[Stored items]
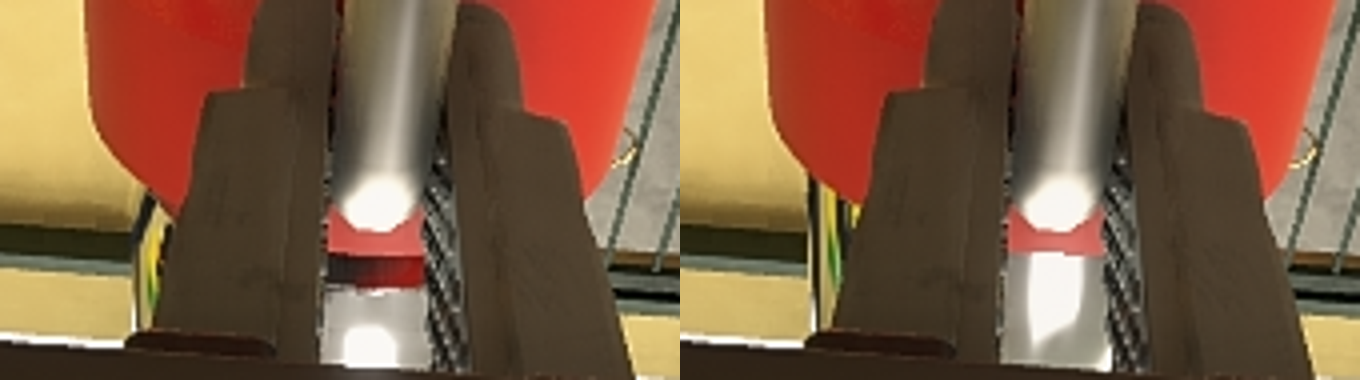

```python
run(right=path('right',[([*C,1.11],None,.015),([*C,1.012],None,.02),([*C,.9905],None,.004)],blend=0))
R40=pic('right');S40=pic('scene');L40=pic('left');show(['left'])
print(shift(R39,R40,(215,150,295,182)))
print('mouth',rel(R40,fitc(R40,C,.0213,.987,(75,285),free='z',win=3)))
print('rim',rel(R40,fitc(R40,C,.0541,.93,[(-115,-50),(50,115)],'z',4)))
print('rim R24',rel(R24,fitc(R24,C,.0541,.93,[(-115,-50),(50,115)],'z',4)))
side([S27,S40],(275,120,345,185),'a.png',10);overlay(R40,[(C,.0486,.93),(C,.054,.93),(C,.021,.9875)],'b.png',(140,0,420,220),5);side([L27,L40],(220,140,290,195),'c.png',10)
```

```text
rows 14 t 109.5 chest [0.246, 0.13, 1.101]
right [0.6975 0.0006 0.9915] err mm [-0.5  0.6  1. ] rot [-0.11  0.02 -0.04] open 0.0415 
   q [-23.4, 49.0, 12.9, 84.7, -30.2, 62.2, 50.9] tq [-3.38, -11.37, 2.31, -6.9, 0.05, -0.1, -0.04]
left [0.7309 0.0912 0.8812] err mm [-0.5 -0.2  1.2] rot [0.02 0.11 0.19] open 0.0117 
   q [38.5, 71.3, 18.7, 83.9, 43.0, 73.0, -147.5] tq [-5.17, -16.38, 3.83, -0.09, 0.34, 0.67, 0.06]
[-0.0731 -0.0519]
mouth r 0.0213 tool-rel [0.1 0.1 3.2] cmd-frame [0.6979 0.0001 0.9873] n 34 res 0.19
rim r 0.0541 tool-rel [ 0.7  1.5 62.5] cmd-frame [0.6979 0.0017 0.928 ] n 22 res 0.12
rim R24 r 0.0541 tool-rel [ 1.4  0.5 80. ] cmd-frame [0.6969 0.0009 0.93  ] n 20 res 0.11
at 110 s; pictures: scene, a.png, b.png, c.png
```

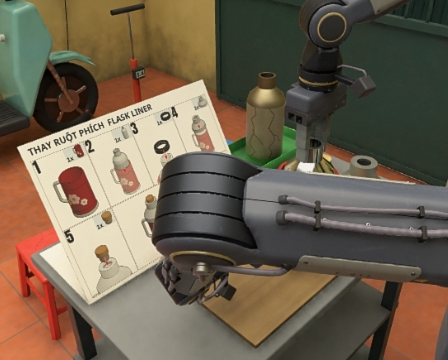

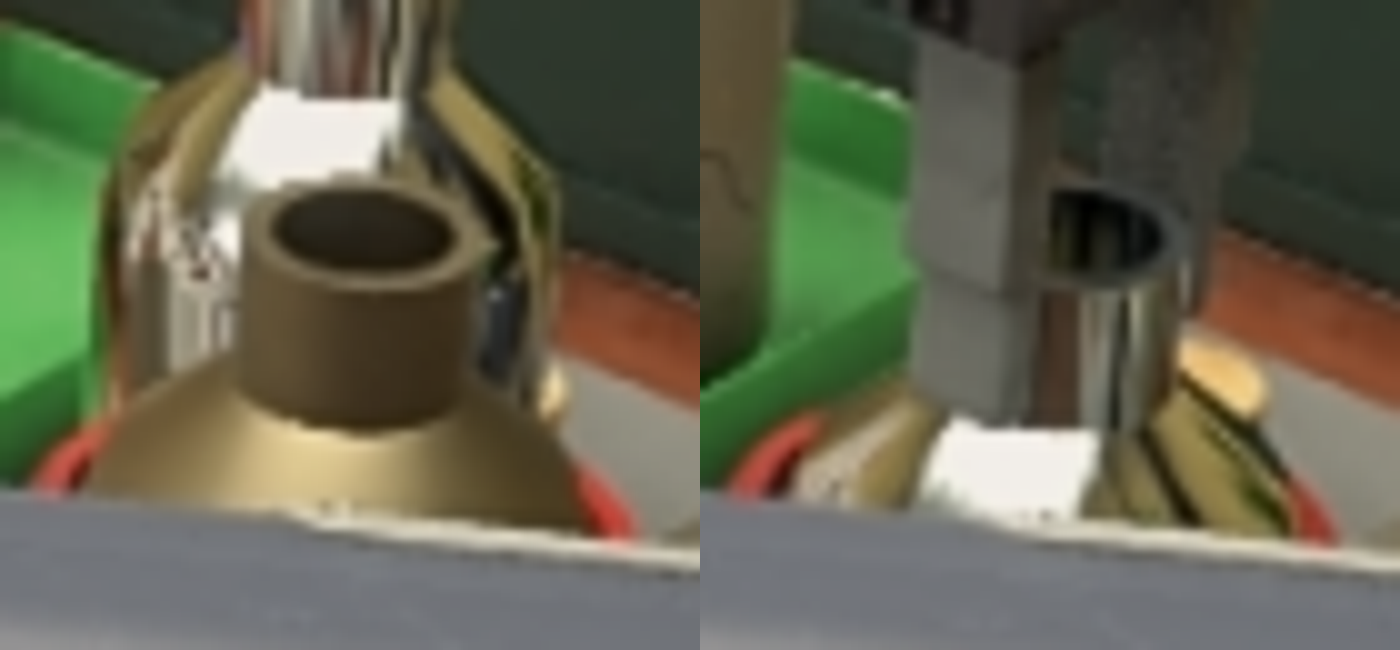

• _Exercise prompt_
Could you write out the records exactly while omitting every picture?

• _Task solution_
```python
run(right=path('right',[([*C,1.11],None,.015),([*C,1.012],None,.02),([*C,.9905],None,.004)],blend=0))
R40=pic('right');S40=pic('scene');L40=pic('left');show(['left'])
print(shift(R39,R40,(215,150,295,182)))
print('mouth',rel(R40,fitc(R40,C,.0213,.987,(75,285),free='z',win=3)))
print('rim',rel(R40,fitc(R40,C,.0541,.93,[(-115,-50),(50,115)],'z',4)))
print('rim R24',rel(R24,fitc(R24,C,.0541,.93,[(-115,-50),(50,115)],'z',4)))
side([S27,S40],(275,120,345,185),'a.png',10);overlay(R40,[(C,.0486,.93),(C,.054,.93),(C,.021,.9875)],'b.png',(140,0,420,220),5);side([L27,L40],(220,140,290,195),'c.png',10)
```

```text
rows 14 t 109.5 chest [0.246, 0.13, 1.101]
right [0.6975 0.0006 0.9915] err mm [-0.5  0.6  1. ] rot [-0.11  0.02 -0.04] open 0.0415 
   q [-23.4, 49.0, 12.9, 84.7, -30.2, 62.2, 50.9] tq [-3.38, -11.37, 2.31, -6.9, 0.05, -0.1, -0.04]
left [0.7309 0.0912 0.8812] err mm [-0.5 -0.2  1.2] rot [0.02 0.11 0.19] open 0.0117 
   q [38.5, 71.3, 18.7, 83.9, 43.0, 73.0, -147.5] tq [-5.17, -16.38, 3.83, -0.09, 0.34, 0.67, 0.06]
[-0.0731 -0.0519]
mouth r 0.0213 tool-rel [0.1 0.1 3.2] cmd-frame [0.6979 0.0001 0.9873] n 34 res 0.19
rim r 0.0541 tool-rel [ 0.7  1.5 62.5] cmd-frame [0.6979 0.0017 0.928 ] n 22 res 0.12
rim R24 r 0.0541 tool-rel [ 1.4  0.5 80. ] cmd-frame [0.6969 0.0009 0.93  ] n 20 res 0.11
at 110 s; pictures: scene, a.png, b.png, c.png
```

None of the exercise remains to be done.